Приключения Джона Девиса - Дюма Александр. Страница 12
— Поль, — сказал он, — знаешь ли ты, где это выстрелили?
— Нет, — отвечал Поль.
— Из моей комнаты. А знаешь ли ты, кто стрелял?
— Нет.
— Джон Девис. А знаешь ли, куда попала пуля?
— Тоже нет.
— Вот в эту жируетку. Посмотри.
Все глаза обратились к жируетке, и все убедились, что Пиль говорил правду.
— Ну, что же далее? — сказал Поль.
— Далее? Далее то, что ты ударил Джона.
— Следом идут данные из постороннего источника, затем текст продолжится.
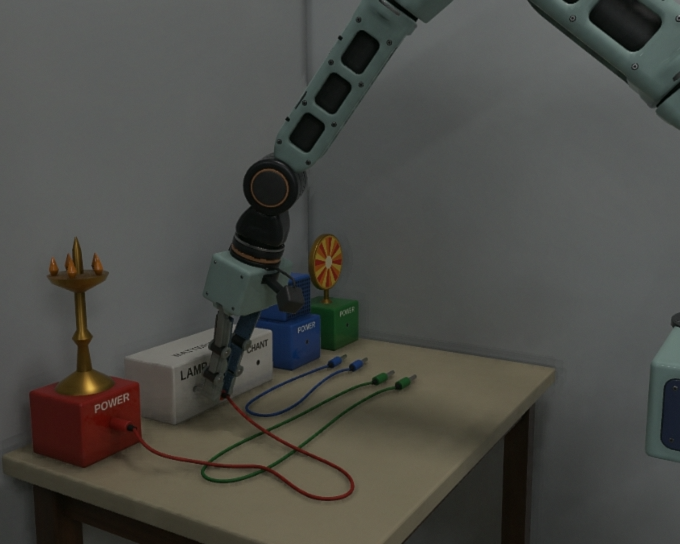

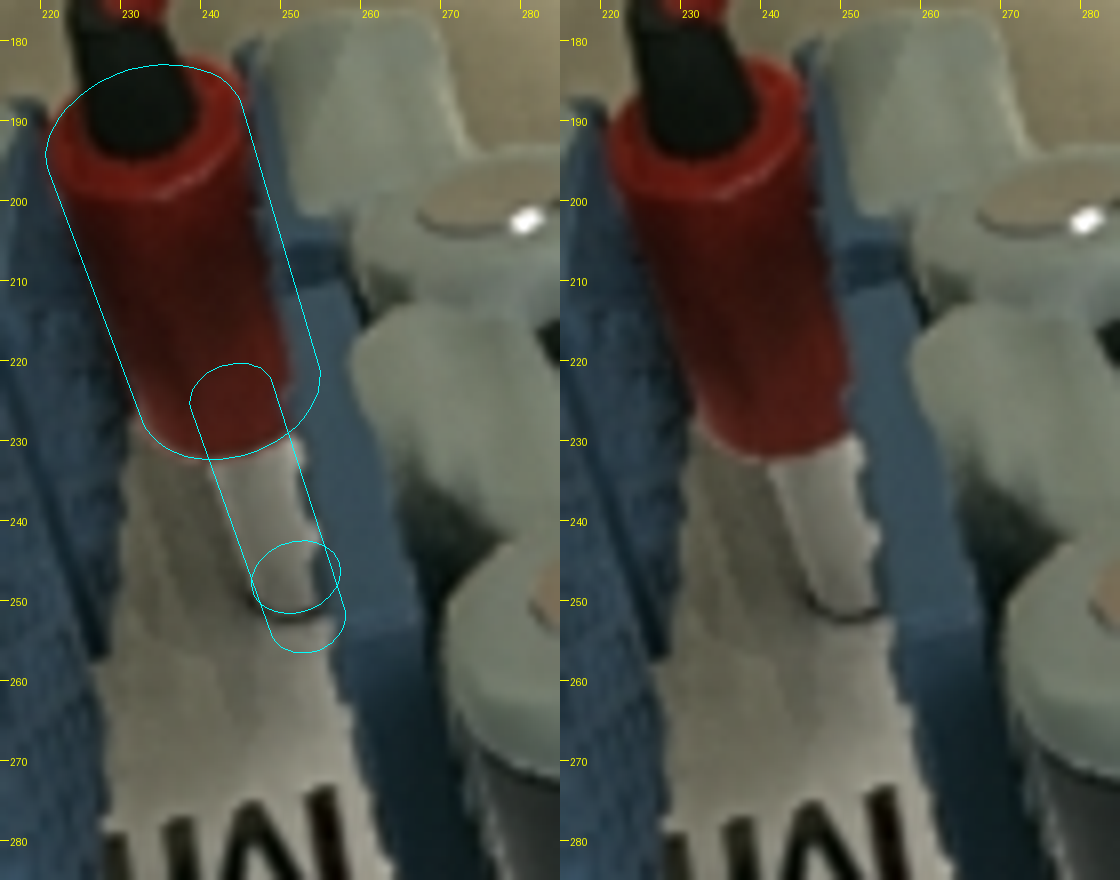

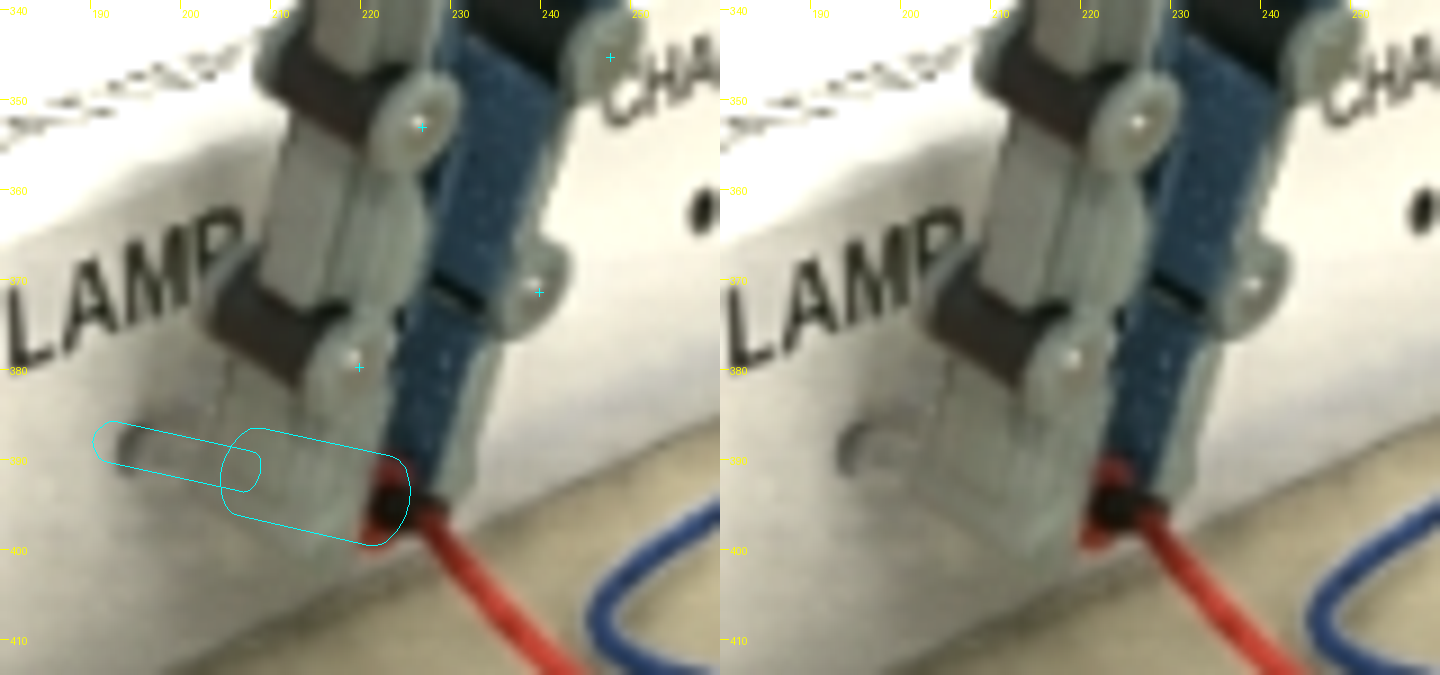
Джон пришел ко мне звать меня в секунданты, потому что он хотел драться с тобою на пистолетах; и чтобы показать, что он, хоть и не велик, в состоянии попасть тебе прямо в грудь, всадил пулю в жируетку.
Поль побледнел.
— Поль, — продолжал Роберт, — ты сильнее Джона; но Джон ловчее тебя. Ты ударил ребенка, не зная, что у него сердце взрослого человека, и ты за это поплатишься. Ты должен или драться с ним, или просить у него прощения.
— Просить прощения у этого мальчишки! — вскричал Поль.
— Послушай, — сказал Роберт, подойдя поближе и говоря вполголоса. — Если ты на это не согласен, то я сделаю себе другое предложение. Мы с тобою одних лет, на рапирах деремся почти одинаково; мы приделаем свои циркули к палкам и пойдем с тобою за ограду. Я даю тебе срок до вечера; выбирай любое.
В это время позвонили в классы, и мы разошлись.
— В пять часов, — сказал Роберт Пиль, прощаясь со мною.
Я работал с таким спокойствием, что удивил всех товарищей, а учителя и не догадывались, что у нас случилось нечто чрезвычайное. Классы кончились; мы опять пошли играть. Роберт Пиль тотчас подошел ко мне.
— Вот тебе письмо от Вингфильда, он извиняется, что обидел тебя. Больше ты ничего от него требовать не можешь.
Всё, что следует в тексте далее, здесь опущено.